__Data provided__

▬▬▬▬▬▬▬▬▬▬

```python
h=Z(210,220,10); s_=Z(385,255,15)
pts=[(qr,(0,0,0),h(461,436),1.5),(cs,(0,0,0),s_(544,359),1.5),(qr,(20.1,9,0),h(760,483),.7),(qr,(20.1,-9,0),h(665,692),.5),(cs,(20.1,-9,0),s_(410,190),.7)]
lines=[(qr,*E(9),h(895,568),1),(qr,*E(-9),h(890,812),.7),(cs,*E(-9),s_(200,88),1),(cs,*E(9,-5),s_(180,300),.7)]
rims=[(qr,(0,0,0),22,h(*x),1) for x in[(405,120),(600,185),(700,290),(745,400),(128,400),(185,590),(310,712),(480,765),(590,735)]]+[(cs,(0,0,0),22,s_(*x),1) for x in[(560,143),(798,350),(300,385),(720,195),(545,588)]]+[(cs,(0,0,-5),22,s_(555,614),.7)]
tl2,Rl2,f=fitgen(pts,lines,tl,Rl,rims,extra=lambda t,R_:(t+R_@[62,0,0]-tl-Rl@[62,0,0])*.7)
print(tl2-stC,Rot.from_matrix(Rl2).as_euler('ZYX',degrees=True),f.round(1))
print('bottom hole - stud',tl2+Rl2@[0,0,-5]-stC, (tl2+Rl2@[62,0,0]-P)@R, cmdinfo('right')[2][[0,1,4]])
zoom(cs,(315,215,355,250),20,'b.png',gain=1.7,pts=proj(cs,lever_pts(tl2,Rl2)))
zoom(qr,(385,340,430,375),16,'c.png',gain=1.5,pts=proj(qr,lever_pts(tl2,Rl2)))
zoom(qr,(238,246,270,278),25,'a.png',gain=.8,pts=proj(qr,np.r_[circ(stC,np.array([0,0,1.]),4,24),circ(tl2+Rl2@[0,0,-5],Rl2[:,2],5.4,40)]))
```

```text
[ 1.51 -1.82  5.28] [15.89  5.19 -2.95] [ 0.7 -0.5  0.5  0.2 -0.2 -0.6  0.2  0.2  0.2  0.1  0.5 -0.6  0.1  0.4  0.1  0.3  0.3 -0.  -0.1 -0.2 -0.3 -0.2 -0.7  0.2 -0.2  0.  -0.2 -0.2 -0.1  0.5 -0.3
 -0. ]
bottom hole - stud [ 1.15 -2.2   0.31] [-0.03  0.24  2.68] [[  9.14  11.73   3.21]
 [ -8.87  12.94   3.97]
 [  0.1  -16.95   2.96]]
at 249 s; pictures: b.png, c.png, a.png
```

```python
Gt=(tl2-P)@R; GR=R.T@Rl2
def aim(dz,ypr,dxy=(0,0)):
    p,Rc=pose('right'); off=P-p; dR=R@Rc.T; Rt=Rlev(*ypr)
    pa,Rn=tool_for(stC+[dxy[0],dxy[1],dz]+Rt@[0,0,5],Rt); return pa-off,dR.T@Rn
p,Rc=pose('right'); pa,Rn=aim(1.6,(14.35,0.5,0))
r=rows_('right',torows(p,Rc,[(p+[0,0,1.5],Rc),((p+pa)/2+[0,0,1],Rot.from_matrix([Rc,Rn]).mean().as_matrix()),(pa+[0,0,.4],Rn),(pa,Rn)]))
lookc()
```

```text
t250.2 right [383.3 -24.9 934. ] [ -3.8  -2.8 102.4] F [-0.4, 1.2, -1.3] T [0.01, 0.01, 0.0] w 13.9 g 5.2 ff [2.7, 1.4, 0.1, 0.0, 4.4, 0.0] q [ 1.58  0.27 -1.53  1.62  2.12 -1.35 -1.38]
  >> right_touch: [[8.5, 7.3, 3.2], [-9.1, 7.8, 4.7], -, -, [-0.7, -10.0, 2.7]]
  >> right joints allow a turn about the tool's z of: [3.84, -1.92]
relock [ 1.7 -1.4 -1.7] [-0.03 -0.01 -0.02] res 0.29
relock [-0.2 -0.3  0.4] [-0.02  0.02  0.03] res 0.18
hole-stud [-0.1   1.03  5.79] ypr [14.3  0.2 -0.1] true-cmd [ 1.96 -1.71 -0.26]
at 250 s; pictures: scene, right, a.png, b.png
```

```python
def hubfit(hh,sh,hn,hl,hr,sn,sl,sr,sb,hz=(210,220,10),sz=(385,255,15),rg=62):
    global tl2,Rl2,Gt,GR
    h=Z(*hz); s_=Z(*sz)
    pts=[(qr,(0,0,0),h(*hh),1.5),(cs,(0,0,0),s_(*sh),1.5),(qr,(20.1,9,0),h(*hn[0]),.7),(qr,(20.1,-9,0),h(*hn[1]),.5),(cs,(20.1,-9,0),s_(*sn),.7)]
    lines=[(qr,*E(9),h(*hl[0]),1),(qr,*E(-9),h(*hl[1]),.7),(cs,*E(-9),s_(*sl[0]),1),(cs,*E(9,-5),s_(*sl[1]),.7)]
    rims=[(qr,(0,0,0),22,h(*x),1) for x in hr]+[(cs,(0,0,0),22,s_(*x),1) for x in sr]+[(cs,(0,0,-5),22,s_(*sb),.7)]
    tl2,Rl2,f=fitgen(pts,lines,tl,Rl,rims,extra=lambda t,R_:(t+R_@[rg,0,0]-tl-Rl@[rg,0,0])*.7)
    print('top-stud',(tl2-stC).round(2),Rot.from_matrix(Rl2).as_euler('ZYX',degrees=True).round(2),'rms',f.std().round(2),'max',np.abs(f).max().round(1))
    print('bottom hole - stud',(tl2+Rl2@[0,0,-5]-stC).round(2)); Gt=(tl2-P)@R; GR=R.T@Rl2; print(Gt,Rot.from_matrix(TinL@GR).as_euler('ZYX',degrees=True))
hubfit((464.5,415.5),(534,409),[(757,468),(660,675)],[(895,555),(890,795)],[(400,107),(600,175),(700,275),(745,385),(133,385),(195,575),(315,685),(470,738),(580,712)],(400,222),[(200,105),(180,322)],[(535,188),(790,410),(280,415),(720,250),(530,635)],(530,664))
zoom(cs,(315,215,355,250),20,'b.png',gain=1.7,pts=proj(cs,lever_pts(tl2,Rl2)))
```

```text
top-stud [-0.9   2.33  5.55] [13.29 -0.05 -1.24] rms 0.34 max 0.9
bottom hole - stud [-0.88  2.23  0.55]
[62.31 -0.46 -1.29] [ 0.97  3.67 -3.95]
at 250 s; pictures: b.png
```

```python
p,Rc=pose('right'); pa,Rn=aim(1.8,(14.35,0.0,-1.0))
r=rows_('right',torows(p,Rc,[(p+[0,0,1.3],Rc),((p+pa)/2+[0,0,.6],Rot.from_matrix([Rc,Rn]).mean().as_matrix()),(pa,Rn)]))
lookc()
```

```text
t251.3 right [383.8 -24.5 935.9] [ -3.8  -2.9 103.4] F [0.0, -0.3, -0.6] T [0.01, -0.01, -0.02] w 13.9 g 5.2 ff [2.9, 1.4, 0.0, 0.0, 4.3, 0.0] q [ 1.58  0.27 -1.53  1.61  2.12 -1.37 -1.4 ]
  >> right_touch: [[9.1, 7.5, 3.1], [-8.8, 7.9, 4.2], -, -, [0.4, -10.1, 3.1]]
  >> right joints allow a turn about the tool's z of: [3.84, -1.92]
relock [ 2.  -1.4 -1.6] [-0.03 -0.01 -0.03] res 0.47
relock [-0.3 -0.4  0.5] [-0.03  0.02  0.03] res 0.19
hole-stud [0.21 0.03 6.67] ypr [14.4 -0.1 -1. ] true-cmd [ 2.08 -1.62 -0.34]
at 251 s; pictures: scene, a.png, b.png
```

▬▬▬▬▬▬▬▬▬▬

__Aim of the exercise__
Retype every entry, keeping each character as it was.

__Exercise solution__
```python
h=Z(210,220,10); s_=Z(385,255,15)
pts=[(qr,(0,0,0),h(461,436),1.5),(cs,(0,0,0),s_(544,359),1.5),(qr,(20.1,9,0),h(760,483),.7),(qr,(20.1,-9,0),h(665,692),.5),(cs,(20.1,-9,0),s_(410,190),.7)]
lines=[(qr,*E(9),h(895,568),1),(qr,*E(-9),h(890,812),.7),(cs,*E(-9),s_(200,88),1),(cs,*E(9,-5),s_(180,300),.7)]
rims=[(qr,(0,0,0),22,h(*x),1) for x in[(405,120),(600,185),(700,290),(745,400),(128,400),(185,590),(310,712),(480,765),(590,735)]]+[(cs,(0,0,0),22,s_(*x),1) for x in[(560,143),(798,350),(300,385),(720,195),(545,588)]]+[(cs,(0,0,-5),22,s_(555,614),.7)]
tl2,Rl2,f=fitgen(pts,lines,tl,Rl,rims,extra=lambda t,R_:(t+R_@[62,0,0]-tl-Rl@[62,0,0])*.7)
print(tl2-stC,Rot.from_matrix(Rl2).as_euler('ZYX',degrees=True),f.round(1))
print('bottom hole - stud',tl2+Rl2@[0,0,-5]-stC, (tl2+Rl2@[62,0,0]-P)@R, cmdinfo('right')[2][[0,1,4]])
zoom(cs,(315,215,355,250),20,'b.png',gain=1.7,pts=proj(cs,lever_pts(tl2,Rl2)))
zoom(qr,(385,340,430,375),16,'c.png',gain=1.5,pts=proj(qr,lever_pts(tl2,Rl2)))
zoom(qr,(238,246,270,278),25,'a.png',gain=.8,pts=proj(qr,np.r_[circ(stC,np.array([0,0,1.]),4,24),circ(tl2+Rl2@[0,0,-5],Rl2[:,2],5.4,40)]))
```

```text
[ 1.51 -1.82  5.28] [15.89  5.19 -2.95] [ 0.7 -0.5  0.5  0.2 -0.2 -0.6  0.2  0.2  0.2  0.1  0.5 -0.6  0.1  0.4  0.1  0.3  0.3 -0.  -0.1 -0.2 -0.3 -0.2 -0.7  0.2 -0.2  0.  -0.2 -0.2 -0.1  0.5 -0.3
 -0. ]
bottom hole - stud [ 1.15 -2.2   0.31] [-0.03  0.24  2.68] [[  9.14  11.73   3.21]
 [ -8.87  12.94   3.97]
 [  0.1  -16.95   2.96]]
at 249 s; pictures: b.png, c.png, a.png
```

```python
Gt=(tl2-P)@R; GR=R.T@Rl2
def aim(dz,ypr,dxy=(0,0)):
    p,Rc=pose('right'); off=P-p; dR=R@Rc.T; Rt=Rlev(*ypr)
    pa,Rn=tool_for(stC+[dxy[0],dxy[1],dz]+Rt@[0,0,5],Rt); return pa-off,dR.T@Rn
p,Rc=pose('right'); pa,Rn=aim(1.6,(14.35,0.5,0))
r=rows_('right',torows(p,Rc,[(p+[0,0,1.5],Rc),((p+pa)/2+[0,0,1],Rot.from_matrix([Rc,Rn]).mean().as_matrix()),(pa+[0,0,.4],Rn),(pa,Rn)]))
lookc()
```

```text
t250.2 right [383.3 -24.9 934. ] [ -3.8  -2.8 102.4] F [-0.4, 1.2, -1.3] T [0.01, 0.01, 0.0] w 13.9 g 5.2 ff [2.7, 1.4, 0.1, 0.0, 4.4, 0.0] q [ 1.58  0.27 -1.53  1.62  2.12 -1.35 -1.38]
  >> right_touch: [[8.5, 7.3, 3.2], [-9.1, 7.8, 4.7], -, -, [-0.7, -10.0, 2.7]]
  >> right joints allow a turn about the tool's z of: [3.84, -1.92]
relock [ 1.7 -1.4 -1.7] [-0.03 -0.01 -0.02] res 0.29
relock [-0.2 -0.3  0.4] [-0.02  0.02  0.03] res 0.18
hole-stud [-0.1   1.03  5.79] ypr [14.3  0.2 -0.1] true-cmd [ 1.96 -1.71 -0.26]
at 250 s; pictures: scene, right, a.png, b.png
```

```python
def hubfit(hh,sh,hn,hl,hr,sn,sl,sr,sb,hz=(210,220,10),sz=(385,255,15),rg=62):
    global tl2,Rl2,Gt,GR
    h=Z(*hz); s_=Z(*sz)
    pts=[(qr,(0,0,0),h(*hh),1.5),(cs,(0,0,0),s_(*sh),1.5),(qr,(20.1,9,0),h(*hn[0]),.7),(qr,(20.1,-9,0),h(*hn[1]),.5),(cs,(20.1,-9,0),s_(*sn),.7)]
    lines=[(qr,*E(9),h(*hl[0]),1),(qr,*E(-9),h(*hl[1]),.7),(cs,*E(-9),s_(*sl[0]),1),(cs,*E(9,-5),s_(*sl[1]),.7)]
    rims=[(qr,(0,0,0),22,h(*x),1) for x in hr]+[(cs,(0,0,0),22,s_(*x),1) for x in sr]+[(cs,(0,0,-5),22,s_(*sb),.7)]
    tl2,Rl2,f=fitgen(pts,lines,tl,Rl,rims,extra=lambda t,R_:(t+R_@[rg,0,0]-tl-Rl@[rg,0,0])*.7)
    print('top-stud',(tl2-stC).round(2),Rot.from_matrix(Rl2).as_euler('ZYX',degrees=True).round(2),'rms',f.std().round(2),'max',np.abs(f).max().round(1))
    print('bottom hole - stud',(tl2+Rl2@[0,0,-5]-stC).round(2)); Gt=(tl2-P)@R; GR=R.T@Rl2; print(Gt,Rot.from_matrix(TinL@GR).as_euler('ZYX',degrees=True))
hubfit((464.5,415.5),(534,409),[(757,468),(660,675)],[(895,555),(890,795)],[(400,107),(600,175),(700,275),(745,385),(133,385),(195,575),(315,685),(470,738),(580,712)],(400,222),[(200,105),(180,322)],[(535,188),(790,410),(280,415),(720,250),(530,635)],(530,664))
zoom(cs,(315,215,355,250),20,'b.png',gain=1.7,pts=proj(cs,lever_pts(tl2,Rl2)))
```

```text
top-stud [-0.9   2.33  5.55] [13.29 -0.05 -1.24] rms 0.34 max 0.9
bottom hole - stud [-0.88  2.23  0.55]
[62.31 -0.46 -1.29] [ 0.97  3.67 -3.95]
at 250 s; pictures: b.png
```

```python
p,Rc=pose('right'); pa,Rn=aim(1.8,(14.35,0.0,-1.0))
r=rows_('right',torows(p,Rc,[(p+[0,0,1.3],Rc),((p+pa)/2+[0,0,.6],Rot.from_matrix([Rc,Rn]).mean().as_matrix()),(pa,Rn)]))
lookc()
```

```text
t251.3 right [383.8 -24.5 935.9] [ -3.8  -2.9 103.4] F [0.0, -0.3, -0.6] T [0.01, -0.01, -0.02] w 13.9 g 5.2 ff [2.9, 1.4, 0.0, 0.0, 4.3, 0.0] q [ 1.58  0.27 -1.53  1.61  2.12 -1.37 -1.4 ]
  >> right_touch: [[9.1, 7.5, 3.1], [-8.8, 7.9, 4.2], -, -, [0.4, -10.1, 3.1]]
  >> right joints allow a turn about the tool's z of: [3.84, -1.92]
relock [ 2.  -1.4 -1.6] [-0.03 -0.01 -0.03] res 0.47
relock [-0.3 -0.4  0.5] [-0.03  0.02  0.03] res 0.19
hole-stud [0.21 0.03 6.67] ypr [14.4 -0.1 -1. ] true-cmd [ 2.08 -1.62 -0.34]
at 251 s; pictures: scene, a.png, b.png
```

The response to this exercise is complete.